Im Fernsehen und im Internet sah ich mir viele Beiträge über die Kampfhandlungen an. Ich muss sagen: unsere Bomber und Panzer waren einfach schön. Sie sahen gut aus und das Mündungsfeuer der Artillerie jagte mir wohlige Schauer über den Rücken. Auch die Luftaufnahmen von Explosionen oder die Bilder einer Drohne kurz vor ihrem Einschlag waren beeindruckend. Unsere Soldaten sahen cool aus, wie Filmstars. Während die Gefangenen des Feindes aussahen wie Verbrecher.
Irgendwann erreichten die Todesmeldungen auch unser Dorf. Der Nachbar mit der schönen Uniform war tot. Seine Frau weinte, als sie es meiner Mutter erzählte. Seine beiden Töchter gingen zunächst gar nicht zur Schule, dann nur schweigend und mit hängenden Köpfen. Ich fragte meinen Vater, ob er auch in den Krieg ziehen müsste. Ich war unsicher geworden. Nein, sagte er, aufgrund seiner Tätigkeit als Leiter der Buchhaltung in einem kriegswichtigen Betrieb müsse er nicht mit seiner Einberufung rechnen. Wieder neue Worte: „kriegswichtig“, „Einberufung“.
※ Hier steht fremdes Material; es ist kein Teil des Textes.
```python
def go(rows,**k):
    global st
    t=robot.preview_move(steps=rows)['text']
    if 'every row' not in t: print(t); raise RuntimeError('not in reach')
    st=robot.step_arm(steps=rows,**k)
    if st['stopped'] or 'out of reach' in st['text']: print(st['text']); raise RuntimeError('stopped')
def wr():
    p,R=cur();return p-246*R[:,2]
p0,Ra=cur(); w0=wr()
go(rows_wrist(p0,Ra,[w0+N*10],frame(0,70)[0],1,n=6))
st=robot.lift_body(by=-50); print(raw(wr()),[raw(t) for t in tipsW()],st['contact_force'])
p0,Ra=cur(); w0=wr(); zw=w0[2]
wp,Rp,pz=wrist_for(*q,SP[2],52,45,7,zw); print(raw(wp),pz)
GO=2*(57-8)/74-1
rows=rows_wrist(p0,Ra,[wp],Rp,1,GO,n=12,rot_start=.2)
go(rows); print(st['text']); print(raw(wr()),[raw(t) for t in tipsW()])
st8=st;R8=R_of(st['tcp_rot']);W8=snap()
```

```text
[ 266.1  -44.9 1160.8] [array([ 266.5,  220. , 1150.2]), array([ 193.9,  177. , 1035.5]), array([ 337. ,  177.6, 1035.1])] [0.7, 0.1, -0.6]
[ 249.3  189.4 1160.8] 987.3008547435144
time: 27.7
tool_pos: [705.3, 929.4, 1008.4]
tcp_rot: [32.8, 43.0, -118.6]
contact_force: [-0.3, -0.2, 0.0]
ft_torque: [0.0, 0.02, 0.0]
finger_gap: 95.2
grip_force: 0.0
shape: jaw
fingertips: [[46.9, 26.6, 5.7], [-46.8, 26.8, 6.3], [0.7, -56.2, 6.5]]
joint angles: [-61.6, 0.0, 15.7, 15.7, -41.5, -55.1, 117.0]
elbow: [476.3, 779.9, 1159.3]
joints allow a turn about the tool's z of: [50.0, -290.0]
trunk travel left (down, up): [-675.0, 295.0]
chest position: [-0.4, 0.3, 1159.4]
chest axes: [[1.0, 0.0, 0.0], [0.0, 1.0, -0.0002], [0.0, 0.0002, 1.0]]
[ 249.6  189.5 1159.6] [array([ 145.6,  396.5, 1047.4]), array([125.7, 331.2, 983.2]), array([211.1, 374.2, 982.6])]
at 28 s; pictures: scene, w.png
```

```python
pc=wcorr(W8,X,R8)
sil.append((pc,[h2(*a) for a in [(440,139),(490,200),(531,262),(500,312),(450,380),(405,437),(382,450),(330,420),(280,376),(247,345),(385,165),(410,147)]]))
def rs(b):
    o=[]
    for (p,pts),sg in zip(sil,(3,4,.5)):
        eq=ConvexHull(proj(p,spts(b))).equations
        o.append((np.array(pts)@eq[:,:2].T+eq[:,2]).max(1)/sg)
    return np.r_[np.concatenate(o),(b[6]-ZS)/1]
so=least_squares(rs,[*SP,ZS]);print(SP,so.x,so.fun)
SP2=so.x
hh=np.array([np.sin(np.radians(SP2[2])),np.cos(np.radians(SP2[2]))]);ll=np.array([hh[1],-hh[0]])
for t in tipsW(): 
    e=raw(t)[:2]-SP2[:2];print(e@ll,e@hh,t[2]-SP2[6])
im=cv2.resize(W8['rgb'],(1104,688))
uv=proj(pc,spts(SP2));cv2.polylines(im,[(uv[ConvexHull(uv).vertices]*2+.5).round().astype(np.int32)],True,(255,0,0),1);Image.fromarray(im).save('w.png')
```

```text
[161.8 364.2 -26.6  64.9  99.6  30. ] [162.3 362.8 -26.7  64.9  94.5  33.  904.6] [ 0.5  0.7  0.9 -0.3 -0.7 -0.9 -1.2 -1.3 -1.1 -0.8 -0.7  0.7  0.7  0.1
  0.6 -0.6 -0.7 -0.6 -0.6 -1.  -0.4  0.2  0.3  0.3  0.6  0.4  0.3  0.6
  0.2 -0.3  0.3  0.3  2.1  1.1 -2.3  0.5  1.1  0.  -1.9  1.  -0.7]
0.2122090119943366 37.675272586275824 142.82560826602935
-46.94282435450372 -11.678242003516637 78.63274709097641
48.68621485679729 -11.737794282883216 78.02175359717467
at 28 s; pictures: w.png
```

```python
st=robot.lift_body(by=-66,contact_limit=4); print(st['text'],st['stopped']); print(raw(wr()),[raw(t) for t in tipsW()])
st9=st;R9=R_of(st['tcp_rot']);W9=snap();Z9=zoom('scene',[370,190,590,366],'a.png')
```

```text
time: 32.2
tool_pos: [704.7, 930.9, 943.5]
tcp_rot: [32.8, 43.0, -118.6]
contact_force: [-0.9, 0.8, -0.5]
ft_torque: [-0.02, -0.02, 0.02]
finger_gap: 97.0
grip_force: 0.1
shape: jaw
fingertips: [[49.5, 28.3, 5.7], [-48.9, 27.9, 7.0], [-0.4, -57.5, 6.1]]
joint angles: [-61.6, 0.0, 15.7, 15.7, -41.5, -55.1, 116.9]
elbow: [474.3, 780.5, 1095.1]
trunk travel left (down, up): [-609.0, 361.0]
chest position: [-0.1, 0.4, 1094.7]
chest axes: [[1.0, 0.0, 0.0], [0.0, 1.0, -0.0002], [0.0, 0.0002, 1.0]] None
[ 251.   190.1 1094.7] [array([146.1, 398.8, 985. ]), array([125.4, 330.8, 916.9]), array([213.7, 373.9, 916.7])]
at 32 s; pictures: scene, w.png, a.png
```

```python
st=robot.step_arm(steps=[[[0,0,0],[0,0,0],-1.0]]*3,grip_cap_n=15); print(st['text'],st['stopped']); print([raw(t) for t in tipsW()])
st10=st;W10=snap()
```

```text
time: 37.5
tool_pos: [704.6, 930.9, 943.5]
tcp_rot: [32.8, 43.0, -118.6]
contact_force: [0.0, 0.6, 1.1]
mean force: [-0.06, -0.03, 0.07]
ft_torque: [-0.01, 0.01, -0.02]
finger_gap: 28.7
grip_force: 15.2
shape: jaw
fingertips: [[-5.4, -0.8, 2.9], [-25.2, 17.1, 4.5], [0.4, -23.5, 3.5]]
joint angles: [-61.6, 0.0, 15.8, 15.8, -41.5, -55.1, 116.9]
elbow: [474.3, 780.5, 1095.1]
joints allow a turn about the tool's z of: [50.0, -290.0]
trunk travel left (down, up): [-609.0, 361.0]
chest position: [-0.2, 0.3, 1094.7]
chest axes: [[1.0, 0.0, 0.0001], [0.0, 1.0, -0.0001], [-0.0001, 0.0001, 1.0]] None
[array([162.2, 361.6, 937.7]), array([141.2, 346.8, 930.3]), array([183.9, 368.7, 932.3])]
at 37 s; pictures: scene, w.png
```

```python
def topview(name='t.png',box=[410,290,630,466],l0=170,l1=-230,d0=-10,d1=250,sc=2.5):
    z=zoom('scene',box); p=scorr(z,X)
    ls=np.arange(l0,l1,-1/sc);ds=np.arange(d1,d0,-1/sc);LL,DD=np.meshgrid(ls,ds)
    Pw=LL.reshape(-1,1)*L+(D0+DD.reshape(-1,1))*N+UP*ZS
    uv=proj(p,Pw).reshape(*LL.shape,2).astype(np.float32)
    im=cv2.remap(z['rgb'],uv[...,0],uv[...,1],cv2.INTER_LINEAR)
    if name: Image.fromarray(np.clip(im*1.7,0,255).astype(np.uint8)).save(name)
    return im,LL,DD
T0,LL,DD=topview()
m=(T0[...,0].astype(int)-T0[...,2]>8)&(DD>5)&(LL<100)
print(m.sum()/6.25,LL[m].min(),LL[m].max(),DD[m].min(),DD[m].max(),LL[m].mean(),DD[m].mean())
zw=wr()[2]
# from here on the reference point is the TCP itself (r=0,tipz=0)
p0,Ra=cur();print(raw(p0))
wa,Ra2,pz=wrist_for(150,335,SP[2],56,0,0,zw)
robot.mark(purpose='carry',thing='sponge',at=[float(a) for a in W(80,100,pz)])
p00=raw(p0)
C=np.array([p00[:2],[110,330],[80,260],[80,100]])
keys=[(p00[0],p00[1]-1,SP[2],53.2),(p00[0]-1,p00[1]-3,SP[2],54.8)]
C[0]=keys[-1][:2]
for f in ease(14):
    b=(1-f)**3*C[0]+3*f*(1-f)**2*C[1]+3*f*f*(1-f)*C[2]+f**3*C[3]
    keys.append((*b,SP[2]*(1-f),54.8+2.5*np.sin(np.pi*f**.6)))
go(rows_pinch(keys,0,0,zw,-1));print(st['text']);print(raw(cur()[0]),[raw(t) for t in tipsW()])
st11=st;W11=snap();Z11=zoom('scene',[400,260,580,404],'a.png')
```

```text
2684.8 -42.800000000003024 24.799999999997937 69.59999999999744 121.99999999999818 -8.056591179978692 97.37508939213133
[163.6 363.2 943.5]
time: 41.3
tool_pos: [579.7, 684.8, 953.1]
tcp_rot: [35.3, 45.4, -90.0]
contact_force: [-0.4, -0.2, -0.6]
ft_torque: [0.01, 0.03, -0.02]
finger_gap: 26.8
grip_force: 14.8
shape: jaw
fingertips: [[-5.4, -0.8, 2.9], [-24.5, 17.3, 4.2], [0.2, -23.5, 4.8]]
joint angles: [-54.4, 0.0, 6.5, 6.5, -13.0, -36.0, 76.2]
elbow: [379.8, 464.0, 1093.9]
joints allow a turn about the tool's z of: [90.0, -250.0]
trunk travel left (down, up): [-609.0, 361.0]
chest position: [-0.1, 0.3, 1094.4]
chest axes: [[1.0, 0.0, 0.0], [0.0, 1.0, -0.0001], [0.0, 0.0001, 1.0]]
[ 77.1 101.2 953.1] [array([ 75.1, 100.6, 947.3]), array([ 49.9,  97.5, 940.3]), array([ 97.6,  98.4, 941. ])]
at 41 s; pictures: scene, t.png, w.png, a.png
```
Es waren die Politiker, die entschieden, was kriegswichtig war und wer als nächstes einberufen werden sollte. Man sah sie jetzt häufiger im Fernsehen, wo sie lange Reden hielten. „Schicksal“, „Nation“, „historische Entscheidungsschlacht“ oder die „Zukunft unserer Kinder“ waren Begriffe, die sehr häufig in ihren Reden vorkamen. Viele Flaggen und klatschende Menschen waren zu sehen, die Inszenierung war beeindruckend. Ob meine Eltern abends vor Ergriffenheit oder Angst weinten, weiß ich nicht mehr. Aber eines Tages hatten wir den Krieg verloren.